Moms who know us and know about Anna’s special needs ask me often about getting help for their child. Should we have our child evaluated? Should we take our child for occupational therapy? Should we let a therapist come to our house? Is speech therapy worth it? My answer now is very different from my answer when Anna was just two years old. Back then, I still thought getting a diagnosis would be more harmful then helpful.
I didn’t understand why having an occupational therapist would be beneficial. In fact, my pediatrician’s exact words to me were: “Someone will come to your house and play with her twice a week.” My response? “Why would I need anyone to come play with her? I play with her all the time. Her siblings play with her all the time too. We already spend one-on-one time with her all day long. That’s a waste of money.”
A few years later, and this truth began to be very clear: Anna’s speech and muscular issues were not going to get better on their own. We needed help. Only at that point did I begin to understand what my well-meaning pediatrician meant. Occupational therapy for a special needs child is not just play. It’s focused play.

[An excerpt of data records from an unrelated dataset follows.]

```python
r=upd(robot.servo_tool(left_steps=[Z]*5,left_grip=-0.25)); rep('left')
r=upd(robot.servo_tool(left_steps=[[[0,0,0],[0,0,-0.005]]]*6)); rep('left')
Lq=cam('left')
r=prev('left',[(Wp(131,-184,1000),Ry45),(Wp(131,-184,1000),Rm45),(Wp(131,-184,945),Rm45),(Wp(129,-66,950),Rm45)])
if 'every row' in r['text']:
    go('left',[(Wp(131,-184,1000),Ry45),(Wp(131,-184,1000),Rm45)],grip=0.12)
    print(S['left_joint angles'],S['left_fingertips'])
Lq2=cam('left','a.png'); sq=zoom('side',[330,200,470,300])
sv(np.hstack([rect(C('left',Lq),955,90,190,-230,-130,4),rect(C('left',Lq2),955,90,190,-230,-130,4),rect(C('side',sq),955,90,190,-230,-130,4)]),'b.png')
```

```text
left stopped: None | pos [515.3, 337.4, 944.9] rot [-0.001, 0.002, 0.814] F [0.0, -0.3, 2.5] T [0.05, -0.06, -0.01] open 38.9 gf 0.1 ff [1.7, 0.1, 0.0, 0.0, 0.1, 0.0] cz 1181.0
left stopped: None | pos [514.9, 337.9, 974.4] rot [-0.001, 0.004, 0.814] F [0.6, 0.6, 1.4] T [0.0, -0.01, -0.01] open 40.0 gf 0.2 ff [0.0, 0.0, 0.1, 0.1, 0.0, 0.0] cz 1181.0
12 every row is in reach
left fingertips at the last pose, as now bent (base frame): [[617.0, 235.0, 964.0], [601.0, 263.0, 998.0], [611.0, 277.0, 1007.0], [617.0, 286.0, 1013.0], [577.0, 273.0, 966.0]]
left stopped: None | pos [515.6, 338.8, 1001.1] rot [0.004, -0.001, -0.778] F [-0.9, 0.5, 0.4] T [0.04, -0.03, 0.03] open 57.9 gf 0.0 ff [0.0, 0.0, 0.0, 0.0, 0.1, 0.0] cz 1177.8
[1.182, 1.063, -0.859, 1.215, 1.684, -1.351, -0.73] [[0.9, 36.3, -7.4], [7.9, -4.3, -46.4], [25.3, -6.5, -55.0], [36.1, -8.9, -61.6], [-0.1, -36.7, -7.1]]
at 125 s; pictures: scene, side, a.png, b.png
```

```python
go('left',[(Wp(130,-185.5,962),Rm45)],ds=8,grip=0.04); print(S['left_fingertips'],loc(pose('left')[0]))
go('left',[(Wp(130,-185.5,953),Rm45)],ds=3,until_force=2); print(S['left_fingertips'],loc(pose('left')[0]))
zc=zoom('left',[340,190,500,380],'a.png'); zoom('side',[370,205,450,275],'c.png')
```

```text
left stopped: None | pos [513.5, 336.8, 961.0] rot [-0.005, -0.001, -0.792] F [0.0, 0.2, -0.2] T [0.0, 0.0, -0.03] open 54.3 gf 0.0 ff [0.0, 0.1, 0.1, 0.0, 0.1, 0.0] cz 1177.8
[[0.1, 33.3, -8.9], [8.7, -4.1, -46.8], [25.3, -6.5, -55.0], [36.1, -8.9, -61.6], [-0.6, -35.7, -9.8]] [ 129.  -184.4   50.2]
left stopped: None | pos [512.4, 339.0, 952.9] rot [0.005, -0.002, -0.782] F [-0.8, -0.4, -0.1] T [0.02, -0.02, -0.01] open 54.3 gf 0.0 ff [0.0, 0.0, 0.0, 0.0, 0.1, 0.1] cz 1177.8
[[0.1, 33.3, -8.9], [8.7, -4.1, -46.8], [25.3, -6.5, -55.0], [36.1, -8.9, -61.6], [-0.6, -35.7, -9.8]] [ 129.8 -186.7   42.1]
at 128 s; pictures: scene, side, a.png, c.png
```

Play that specifically targets problem areas.
We started Anna in speech and occupational therapy when she was six, and suddenly found out how many things we were handling incorrectly. For instance, because Anna did not have much strength, we did not have her help carry groceries in or carry laundry baskets up and down the stairs. We have always had our other children help, but we didn’t push Anna in this area. The very first thing Anna’s amazing OT said was: “You need to give her more ‘heavy work’. Have her carry laundry and grocery bags. Have her do jobs that use her muscles.” Oops.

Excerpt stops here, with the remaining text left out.